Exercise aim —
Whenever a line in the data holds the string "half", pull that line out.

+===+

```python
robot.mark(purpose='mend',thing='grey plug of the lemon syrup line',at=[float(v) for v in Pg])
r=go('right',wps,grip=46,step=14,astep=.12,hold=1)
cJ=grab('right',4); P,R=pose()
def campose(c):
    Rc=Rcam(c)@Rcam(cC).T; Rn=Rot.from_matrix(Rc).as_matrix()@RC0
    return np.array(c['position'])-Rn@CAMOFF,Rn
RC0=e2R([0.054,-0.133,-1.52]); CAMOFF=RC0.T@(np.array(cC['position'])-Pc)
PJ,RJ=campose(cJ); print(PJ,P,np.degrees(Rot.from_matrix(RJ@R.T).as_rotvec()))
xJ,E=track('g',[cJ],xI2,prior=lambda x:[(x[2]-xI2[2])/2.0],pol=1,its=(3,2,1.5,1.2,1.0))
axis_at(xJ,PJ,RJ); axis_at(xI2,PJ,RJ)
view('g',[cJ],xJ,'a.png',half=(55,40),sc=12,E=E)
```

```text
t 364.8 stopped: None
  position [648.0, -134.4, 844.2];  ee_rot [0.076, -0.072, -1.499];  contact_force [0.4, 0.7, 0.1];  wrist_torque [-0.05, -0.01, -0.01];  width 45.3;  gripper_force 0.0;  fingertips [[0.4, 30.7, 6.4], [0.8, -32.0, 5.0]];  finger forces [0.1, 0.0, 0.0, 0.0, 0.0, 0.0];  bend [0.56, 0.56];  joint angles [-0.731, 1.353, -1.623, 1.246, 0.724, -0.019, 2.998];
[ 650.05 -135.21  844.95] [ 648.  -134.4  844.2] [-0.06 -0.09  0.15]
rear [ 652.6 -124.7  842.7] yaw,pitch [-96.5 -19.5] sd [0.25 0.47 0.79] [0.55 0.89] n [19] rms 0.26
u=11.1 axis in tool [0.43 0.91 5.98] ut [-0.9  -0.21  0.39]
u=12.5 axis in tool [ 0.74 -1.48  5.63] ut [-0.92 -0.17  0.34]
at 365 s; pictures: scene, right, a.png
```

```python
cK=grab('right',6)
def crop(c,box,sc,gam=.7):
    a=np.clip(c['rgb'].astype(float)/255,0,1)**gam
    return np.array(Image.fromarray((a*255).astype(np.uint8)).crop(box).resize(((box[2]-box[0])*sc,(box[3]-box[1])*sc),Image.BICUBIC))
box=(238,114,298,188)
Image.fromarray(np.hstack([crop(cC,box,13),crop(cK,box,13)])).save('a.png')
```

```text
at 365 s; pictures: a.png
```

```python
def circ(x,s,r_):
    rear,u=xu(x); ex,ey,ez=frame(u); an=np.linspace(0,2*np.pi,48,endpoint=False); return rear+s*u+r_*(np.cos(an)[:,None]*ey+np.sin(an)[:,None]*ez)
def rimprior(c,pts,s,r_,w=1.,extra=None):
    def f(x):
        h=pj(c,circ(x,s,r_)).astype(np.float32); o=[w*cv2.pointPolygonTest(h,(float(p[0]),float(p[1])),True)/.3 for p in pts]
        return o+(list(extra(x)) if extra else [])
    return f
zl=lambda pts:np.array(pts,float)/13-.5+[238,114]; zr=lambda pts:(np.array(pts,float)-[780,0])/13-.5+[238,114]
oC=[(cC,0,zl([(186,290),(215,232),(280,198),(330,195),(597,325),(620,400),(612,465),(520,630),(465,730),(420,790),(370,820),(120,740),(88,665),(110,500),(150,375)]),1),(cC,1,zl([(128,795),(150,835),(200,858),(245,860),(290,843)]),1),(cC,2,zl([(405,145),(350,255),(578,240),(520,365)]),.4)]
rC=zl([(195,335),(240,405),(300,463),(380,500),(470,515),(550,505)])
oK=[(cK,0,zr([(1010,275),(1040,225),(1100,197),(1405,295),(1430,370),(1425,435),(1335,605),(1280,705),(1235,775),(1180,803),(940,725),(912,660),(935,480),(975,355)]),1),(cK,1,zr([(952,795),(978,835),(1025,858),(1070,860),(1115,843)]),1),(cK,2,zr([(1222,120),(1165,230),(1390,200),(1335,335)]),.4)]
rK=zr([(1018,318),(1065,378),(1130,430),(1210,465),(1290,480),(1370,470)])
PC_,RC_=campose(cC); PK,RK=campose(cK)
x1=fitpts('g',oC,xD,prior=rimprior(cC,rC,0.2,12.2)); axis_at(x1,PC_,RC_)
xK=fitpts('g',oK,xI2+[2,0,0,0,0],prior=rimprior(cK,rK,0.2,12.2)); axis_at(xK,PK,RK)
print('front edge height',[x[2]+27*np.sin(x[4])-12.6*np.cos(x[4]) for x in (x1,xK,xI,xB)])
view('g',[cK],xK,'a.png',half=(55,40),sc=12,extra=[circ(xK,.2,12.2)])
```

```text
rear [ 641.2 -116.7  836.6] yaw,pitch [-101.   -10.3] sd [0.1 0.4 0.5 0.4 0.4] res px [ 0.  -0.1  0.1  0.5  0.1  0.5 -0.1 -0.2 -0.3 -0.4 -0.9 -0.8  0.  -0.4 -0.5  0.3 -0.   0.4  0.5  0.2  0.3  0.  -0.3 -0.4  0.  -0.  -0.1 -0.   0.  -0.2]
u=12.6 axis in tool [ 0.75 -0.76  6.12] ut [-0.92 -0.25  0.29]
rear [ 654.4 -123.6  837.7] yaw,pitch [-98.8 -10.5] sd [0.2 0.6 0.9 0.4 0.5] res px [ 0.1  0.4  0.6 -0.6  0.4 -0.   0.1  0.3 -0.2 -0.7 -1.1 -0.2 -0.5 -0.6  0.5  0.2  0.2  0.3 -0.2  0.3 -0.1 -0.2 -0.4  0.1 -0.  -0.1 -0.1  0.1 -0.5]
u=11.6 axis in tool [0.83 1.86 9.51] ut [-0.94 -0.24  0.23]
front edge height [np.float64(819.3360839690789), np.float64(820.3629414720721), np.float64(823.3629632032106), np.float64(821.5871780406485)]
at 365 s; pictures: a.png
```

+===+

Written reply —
view('g',[cJ],xJ,'a.png',half=(55,40),sc=12,E=E)
view('g',[cK],xK,'a.png',half=(55,40),sc=12,extra=[circ(xK,.2,12.2)])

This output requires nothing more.